By now you’ve probably all heard the term GDPR. Up until 25th May 2018 the guidelines surrounding personal information, in relation to privacy, were a bit wishy-washy. The Data Protection Directive (1995) did provide some basic guidelines but it simply wasn’t good enough.

We’ve always taken a keen interest in GDPR as many VPN’s have had to make serious changes to the way they operate inc some of the major players like Avast and NordVPN.

The monitoring and sharing of information is now covered under the General Data Protection Regulation (GDPR). This aims to ensure that information is handled responsibly, by any company that deals with personal information and privacy.

According to ICO, there are 7 key principles that GDPR sets out. These are:

  • Lawfulness, fairness and transparency
  • Purpose limitation
  • Data minimisation
  • Accuracy
  • Storage limitation
  • Integrity and confidentiality (security)
  • Accountability

The principles outlined aren’t rules as such, but more so an outline of fundamentals that should be followed when creating good data protection practice. If individuals or companies fail to comply with the principles, they could be fined up to €20 million, or 4% of your total worldwide annual turnover (whichever is higher).

What was before GDPR?

GDPR is applied throughout Europe, with each country having it’s own amount of control regarding certain aspects of the regulation. The U.K. has implemented the Data Protection Act (2018) which replaces the 1998 Data Protection Act.
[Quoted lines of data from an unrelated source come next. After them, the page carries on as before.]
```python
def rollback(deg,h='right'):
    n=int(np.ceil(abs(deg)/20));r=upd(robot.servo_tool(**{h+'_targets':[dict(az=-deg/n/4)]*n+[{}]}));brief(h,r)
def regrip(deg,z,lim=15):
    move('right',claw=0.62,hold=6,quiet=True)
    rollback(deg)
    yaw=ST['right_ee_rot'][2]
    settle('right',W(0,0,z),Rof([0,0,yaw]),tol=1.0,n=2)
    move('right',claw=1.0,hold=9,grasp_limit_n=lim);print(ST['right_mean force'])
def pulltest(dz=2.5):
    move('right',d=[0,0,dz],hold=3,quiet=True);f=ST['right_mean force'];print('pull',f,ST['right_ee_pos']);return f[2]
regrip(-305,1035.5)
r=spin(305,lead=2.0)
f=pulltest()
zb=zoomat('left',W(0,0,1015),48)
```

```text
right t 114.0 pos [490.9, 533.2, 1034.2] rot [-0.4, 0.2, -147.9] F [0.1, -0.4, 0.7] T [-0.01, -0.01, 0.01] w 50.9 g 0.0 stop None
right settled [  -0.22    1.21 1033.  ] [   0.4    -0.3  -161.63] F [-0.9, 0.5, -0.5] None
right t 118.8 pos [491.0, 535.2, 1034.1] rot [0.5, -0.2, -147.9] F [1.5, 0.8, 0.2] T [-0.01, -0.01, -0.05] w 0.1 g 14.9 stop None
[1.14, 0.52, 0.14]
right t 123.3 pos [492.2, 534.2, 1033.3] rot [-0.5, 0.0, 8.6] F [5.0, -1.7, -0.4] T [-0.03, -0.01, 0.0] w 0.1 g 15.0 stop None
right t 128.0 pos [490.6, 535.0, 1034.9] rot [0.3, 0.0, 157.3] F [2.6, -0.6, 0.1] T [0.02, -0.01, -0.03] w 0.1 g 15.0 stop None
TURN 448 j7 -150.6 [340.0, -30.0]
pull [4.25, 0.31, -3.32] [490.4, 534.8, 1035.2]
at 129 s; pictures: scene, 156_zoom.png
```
The new act was passed through the House of Commons and House of Lords shortly before GDPR came into force.

Impact on businesses

Whether you’re an individual, organisation or company, you may be branded as a ‘controller’ or ‘processor’ of personal data. The Information Commissioners Officer (ICO) outlines exactly what the difference is between controllers and processors.
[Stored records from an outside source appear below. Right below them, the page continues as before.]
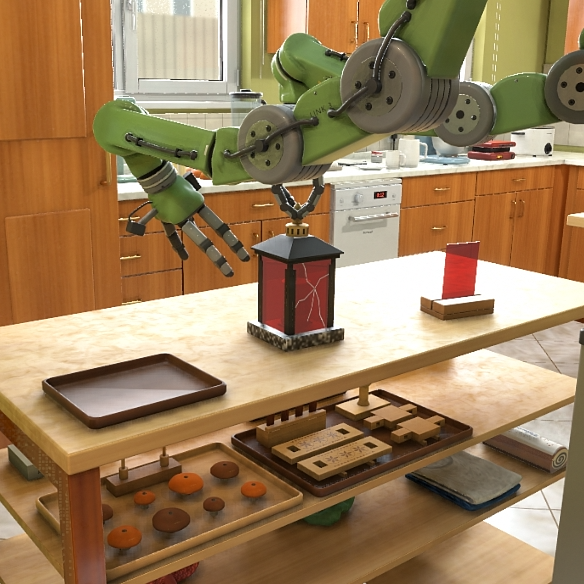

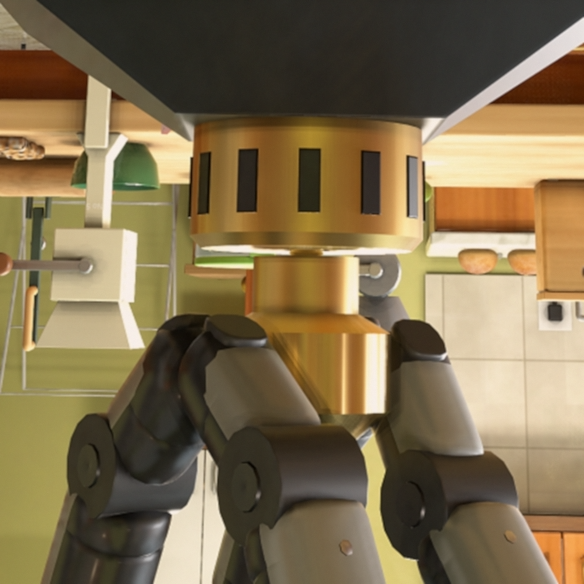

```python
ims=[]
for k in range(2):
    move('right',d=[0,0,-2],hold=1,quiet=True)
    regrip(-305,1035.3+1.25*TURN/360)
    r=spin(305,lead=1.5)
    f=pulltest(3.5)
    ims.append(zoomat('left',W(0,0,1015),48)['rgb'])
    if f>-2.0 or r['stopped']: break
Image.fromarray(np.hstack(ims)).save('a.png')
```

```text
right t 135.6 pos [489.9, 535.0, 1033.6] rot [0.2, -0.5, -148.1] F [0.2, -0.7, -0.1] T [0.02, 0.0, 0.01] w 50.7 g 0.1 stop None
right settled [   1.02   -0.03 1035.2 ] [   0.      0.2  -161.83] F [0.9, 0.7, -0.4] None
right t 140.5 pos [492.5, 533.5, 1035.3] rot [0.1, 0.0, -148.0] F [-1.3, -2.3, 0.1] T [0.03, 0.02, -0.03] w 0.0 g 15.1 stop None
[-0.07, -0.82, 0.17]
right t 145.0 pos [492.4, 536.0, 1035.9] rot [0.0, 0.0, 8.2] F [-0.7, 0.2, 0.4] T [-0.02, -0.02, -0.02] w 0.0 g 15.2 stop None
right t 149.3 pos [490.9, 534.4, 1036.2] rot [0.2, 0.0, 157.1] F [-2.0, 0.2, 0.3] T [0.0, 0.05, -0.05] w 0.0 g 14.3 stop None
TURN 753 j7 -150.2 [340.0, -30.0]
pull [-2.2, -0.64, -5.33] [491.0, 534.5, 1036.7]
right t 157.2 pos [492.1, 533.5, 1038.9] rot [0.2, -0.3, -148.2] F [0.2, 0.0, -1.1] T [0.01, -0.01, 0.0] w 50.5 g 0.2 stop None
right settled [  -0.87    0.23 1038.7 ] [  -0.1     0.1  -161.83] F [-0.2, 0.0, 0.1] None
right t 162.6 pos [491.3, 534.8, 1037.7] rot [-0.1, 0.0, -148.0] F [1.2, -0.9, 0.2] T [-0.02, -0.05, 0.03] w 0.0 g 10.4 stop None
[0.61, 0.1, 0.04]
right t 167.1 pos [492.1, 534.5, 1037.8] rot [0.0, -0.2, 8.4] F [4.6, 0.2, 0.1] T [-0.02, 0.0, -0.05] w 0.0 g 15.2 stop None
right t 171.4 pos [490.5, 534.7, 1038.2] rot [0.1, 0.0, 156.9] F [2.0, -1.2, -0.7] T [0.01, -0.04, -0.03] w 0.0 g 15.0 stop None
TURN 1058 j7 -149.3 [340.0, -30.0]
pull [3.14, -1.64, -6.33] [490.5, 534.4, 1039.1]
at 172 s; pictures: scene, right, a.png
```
Businesses who monitor or obtain personal information on a large scale should employ a Data Protection Officer (DPO). The officer’s role should ensure that the company in question complies with GDPR. Any questions or queries regarding data protection should be directed to them.

GDPR applies to businesses that process personal data of EU citizens. This is the case even with businesses who employ less than 250 employees. As previously mentioned, any breach which could impact the rights of data subjects should be reported to the Information Commissioner’s Office (ICO).
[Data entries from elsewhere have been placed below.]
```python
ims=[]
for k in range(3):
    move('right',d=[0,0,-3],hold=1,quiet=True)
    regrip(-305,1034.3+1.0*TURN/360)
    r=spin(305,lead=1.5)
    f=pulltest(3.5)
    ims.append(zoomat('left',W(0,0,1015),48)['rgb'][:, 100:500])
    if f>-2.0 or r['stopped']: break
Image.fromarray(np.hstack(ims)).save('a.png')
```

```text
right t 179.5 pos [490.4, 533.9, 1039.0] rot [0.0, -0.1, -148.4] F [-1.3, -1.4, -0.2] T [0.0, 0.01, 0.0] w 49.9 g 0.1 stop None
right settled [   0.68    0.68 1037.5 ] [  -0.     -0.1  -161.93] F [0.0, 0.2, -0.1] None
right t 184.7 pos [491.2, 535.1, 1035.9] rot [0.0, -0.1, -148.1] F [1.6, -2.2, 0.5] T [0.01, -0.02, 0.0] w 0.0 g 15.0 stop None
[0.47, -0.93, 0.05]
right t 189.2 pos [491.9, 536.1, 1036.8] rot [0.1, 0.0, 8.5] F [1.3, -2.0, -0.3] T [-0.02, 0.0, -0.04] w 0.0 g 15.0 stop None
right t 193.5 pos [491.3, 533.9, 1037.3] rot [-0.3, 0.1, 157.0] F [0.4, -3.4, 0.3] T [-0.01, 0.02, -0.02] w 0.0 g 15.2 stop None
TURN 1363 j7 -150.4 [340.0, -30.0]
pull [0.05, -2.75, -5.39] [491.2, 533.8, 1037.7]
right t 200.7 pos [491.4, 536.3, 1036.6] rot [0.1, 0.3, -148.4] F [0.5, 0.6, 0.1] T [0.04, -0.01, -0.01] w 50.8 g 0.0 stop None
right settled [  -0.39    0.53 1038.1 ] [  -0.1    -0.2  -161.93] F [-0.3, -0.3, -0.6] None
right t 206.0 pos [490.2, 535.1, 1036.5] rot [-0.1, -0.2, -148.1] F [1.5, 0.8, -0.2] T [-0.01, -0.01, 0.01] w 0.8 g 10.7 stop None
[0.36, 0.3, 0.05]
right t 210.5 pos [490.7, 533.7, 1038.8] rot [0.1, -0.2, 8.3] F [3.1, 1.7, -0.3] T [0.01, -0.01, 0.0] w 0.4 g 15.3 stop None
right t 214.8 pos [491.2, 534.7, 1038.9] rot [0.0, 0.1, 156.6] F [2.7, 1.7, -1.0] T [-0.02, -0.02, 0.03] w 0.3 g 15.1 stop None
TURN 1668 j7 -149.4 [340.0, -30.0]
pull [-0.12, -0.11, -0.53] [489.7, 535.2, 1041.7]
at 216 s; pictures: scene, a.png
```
If possible, a breach should be logged and reported within a 24 hour period, or 72 hours at the most. Details of the breach and how it is going to be contained and resolved must be outlined to the ICO.

GDPR will give individuals control on how businesses use their data. This also applies to businesses that already have your data. For example, individuals will have the ‘right to be forgotten’. So, if you’re a customer and no longer want a business to hold your personal data, you have a legal right to retract your data.

Helpful checklist for small businesses

GDPR is undoubtedly confusing, and understandably quite stressful! I thought it would be pertinent to put together a checklist for UK small businesses so you know what to expect, and what’s expected of you.

Your small business GDPR checklist should consider past and present employees, suppliers, and customers. It should also consider anyone’s data that you’re processing, collecting, storing, or recording, and using by any means.

1| Understand your data

You will need to understand and demonstrate your understanding of the types of personal data you and/or your business holds. For example, names, addresses, IP addresses, bank details, etc. This also includes sensitive data like religious views and health details. You’ll need to demonstrate that you understand where they come from and how you will be using such data.

2| Think about consent

Does your business require consent to process personal data? Some marketing techniques require consent which makes things much more difficult under GDPR. Consent must be extremely clear and specific, so unless you 100% know what you’re doing tt may be worth avoiding the need to rely on consent unless it’s crucial to your business model.

3| Consider security measures

Your security measures and policies that are in place must be updated to be GDPR compliant. What’s more, if you don’t have any in place already, you should get them pretty quickly! Although there are more specific demands regarding security, as a broad precaution, you could use encryption.

4| Subject access rights

Individuals have the right to access their personal data. You’ll need to ensure that your business is ready to provide this information within a short timeframe if necessary. Individuals may wish to obtain their personal data in order to rectify any issues, simply to have it, or they may wish to erase it altogether. All requests carry a timeframe of one month.

5| Train employees

Employees within your business should be trained in personal data. They will need to understand what constitutes personal data, as well as processes to identify any data breaches. Employees should be aware of who your Data Protection Officer (DPO) is, and any team or individuals related or responsive for data protection compliance.

6| Supply chain

All suppliers and contractors within your business need to be GDPR compliant. This is to ensure that they are not going to cause any breaches and pass any penalties or fines onto you. You will need to make sure that your contracts with your suppliers are updated too, so make sure you obtain a copy of this.

7| Fair processing

As part of GDPR, you must now be able to explain to individuals what you’re using their personal data for. This shouldn’t be a difficult task or one to worry about if you’re using their data fairly and correctly.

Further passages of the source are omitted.